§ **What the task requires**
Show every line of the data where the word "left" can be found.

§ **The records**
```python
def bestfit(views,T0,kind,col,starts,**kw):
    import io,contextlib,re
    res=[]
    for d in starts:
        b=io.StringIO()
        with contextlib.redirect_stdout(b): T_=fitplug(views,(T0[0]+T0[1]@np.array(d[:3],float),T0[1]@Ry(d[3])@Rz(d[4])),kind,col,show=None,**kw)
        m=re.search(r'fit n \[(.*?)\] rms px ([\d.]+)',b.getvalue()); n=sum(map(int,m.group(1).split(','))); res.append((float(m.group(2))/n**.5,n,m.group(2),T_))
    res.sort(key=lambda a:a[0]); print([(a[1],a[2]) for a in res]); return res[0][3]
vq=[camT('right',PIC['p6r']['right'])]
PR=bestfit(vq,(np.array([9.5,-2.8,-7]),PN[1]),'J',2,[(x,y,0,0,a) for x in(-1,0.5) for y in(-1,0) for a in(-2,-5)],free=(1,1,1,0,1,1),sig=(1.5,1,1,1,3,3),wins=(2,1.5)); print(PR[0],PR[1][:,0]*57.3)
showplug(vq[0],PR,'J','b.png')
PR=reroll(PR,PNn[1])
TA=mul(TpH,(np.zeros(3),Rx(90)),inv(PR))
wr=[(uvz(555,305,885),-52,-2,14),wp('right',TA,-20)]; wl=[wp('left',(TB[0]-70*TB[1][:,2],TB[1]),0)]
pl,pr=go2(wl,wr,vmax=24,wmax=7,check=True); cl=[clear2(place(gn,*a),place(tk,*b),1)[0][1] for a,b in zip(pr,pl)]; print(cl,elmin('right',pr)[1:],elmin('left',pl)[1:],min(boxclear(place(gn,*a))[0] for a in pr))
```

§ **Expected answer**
wr=[(uvz(555,305,885),-52,-2,14),wp('right',TA,-20)]; wl=[wp('left',(TB[0]-70*TB[1][:,2],TB[1]),0)]
pl,pr=go2(wl,wr,vmax=24,wmax=7,check=True); cl=[clear2(place(gn,*a),place(tk,*b),1)[0][1] for a,b in zip(pr,pl)]; print(cl,elmin('right',pr)[1:],elmin('left',pl)[1:],min(boxclear(place(gn,*a))[0] for a in pr))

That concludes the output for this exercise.